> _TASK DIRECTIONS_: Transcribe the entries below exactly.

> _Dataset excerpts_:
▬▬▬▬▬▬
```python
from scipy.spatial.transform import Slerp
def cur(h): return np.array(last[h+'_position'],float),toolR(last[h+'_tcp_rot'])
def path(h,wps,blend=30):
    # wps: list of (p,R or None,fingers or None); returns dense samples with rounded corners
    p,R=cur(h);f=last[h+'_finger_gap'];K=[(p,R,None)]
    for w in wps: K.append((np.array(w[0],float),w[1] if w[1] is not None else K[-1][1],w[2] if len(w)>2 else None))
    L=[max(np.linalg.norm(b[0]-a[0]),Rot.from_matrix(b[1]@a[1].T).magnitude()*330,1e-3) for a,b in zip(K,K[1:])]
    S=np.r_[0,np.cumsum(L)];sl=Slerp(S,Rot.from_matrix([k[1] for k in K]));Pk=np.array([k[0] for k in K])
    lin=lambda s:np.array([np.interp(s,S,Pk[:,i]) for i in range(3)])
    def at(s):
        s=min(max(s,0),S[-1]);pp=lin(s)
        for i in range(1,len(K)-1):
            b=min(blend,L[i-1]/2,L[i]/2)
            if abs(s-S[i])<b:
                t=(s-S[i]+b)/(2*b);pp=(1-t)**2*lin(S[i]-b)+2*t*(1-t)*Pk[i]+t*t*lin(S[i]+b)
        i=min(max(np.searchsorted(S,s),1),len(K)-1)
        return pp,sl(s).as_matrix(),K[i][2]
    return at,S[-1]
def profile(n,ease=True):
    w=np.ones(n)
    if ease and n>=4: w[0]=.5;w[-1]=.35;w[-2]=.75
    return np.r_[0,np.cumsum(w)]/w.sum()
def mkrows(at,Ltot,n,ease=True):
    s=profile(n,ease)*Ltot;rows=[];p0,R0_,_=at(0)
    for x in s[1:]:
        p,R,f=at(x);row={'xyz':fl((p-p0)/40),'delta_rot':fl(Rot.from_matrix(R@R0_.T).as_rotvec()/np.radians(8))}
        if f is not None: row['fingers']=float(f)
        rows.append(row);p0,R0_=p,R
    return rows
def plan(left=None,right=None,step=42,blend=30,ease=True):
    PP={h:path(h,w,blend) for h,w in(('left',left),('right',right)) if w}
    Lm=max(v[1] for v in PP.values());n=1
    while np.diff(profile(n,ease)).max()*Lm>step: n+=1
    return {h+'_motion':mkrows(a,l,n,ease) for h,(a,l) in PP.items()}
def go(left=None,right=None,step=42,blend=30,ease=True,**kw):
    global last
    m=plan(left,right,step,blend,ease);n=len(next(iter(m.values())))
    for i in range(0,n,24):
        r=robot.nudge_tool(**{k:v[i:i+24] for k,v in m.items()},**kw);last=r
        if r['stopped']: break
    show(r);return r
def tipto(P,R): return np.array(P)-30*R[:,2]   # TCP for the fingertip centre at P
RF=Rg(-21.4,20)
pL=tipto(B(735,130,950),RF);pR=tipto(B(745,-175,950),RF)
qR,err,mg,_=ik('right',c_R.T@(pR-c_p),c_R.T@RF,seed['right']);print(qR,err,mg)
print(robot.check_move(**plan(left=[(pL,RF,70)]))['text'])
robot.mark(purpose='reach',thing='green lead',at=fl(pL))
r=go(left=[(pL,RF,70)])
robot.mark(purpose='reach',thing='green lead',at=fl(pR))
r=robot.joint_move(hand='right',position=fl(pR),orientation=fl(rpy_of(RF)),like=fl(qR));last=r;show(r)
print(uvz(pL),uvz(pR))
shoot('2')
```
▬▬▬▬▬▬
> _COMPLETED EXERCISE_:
```python
from scipy.spatial.transform import Slerp
def cur(h): return np.array(last[h+'_position'],float),toolR(last[h+'_tcp_rot'])
def path(h,wps,blend=30):
    # wps: list of (p,R or None,fingers or None); returns dense samples with rounded corners
    p,R=cur(h);f=last[h+'_finger_gap'];K=[(p,R,None)]
    for w in wps: K.append((np.array(w[0],float),w[1] if w[1] is not None else K[-1][1],w[2] if len(w)>2 else None))
    L=[max(np.linalg.norm(b[0]-a[0]),Rot.from_matrix(b[1]@a[1].T).magnitude()*330,1e-3) for a,b in zip(K,K[1:])]
    S=np.r_[0,np.cumsum(L)];sl=Slerp(S,Rot.from_matrix([k[1] for k in K]));Pk=np.array([k[0] for k in K])
    lin=lambda s:np.array([np.interp(s,S,Pk[:,i]) for i in range(3)])
    def at(s):
        s=min(max(s,0),S[-1]);pp=lin(s)
        for i in range(1,len(K)-1):
            b=min(blend,L[i-1]/2,L[i]/2)
            if abs(s-S[i])<b:
                t=(s-S[i]+b)/(2*b);pp=(1-t)**2*lin(S[i]-b)+2*t*(1-t)*Pk[i]+t*t*lin(S[i]+b)
        i=min(max(np.searchsorted(S,s),1),len(K)-1)
        return pp,sl(s).as_matrix(),K[i][2]
    return at,S[-1]
def profile(n,ease=True):
    w=np.ones(n)
    if ease and n>=4: w[0]=.5;w[-1]=.35;w[-2]=.75
    return np.r_[0,np.cumsum(w)]/w.sum()
def mkrows(at,Ltot,n,ease=True):
    s=profile(n,ease)*Ltot;rows=[];p0,R0_,_=at(0)
    for x in s[1:]:
        p,R,f=at(x);row={'xyz':fl((p-p0)/40),'delta_rot':fl(Rot.from_matrix(R@R0_.T).as_rotvec()/np.radians(8))}
        if f is not None: row['fingers']=float(f)
        rows.append(row);p0,R0_=p,R
    return rows
def plan(left=None,right=None,step=42,blend=30,ease=True):
    PP={h:path(h,w,blend) for h,w in(('left',left),('right',right)) if w}
    Lm=max(v[1] for v in PP.values());n=1
    while np.diff(profile(n,ease)).max()*Lm>step: n+=1
    return {h+'_motion':mkrows(a,l,n,ease) for h,(a,l) in PP.items()}
def go(left=None,right=None,step=42,blend=30,ease=True,**kw):
    global last
    m=plan(left,right,step,blend,ease);n=len(next(iter(m.values())))
    for i in range(0,n,24):
        r=robot.nudge_tool(**{k:v[i:i+24] for k,v in m.items()},**kw);last=r
        if r['stopped']: break
    show(r);return r
def tipto(P,R): return np.array(P)-30*R[:,2]   # TCP for the fingertip centre at P
RF=Rg(-21.4,20)
pL=tipto(B(735,130,950),RF);pR=tipto(B(745,-175,950),RF)
qR,err,mg,_=ik('right',c_R.T@(pR-c_p),c_R.T@RF,seed['right']);print(qR,err,mg)
print(robot.check_move(**plan(left=[(pL,RF,70)]))['text'])
robot.mark(purpose='reach',thing='green lead',at=fl(pL))
r=go(left=[(pL,RF,70)])
robot.mark(purpose='reach',thing='green lead',at=fl(pR))
r=robot.joint_move(hand='right',position=fl(pR),orientation=fl(rpy_of(RF)),like=fl(qR));last=r;show(r)
print(uvz(pL),uvz(pR))
shoot('2')
```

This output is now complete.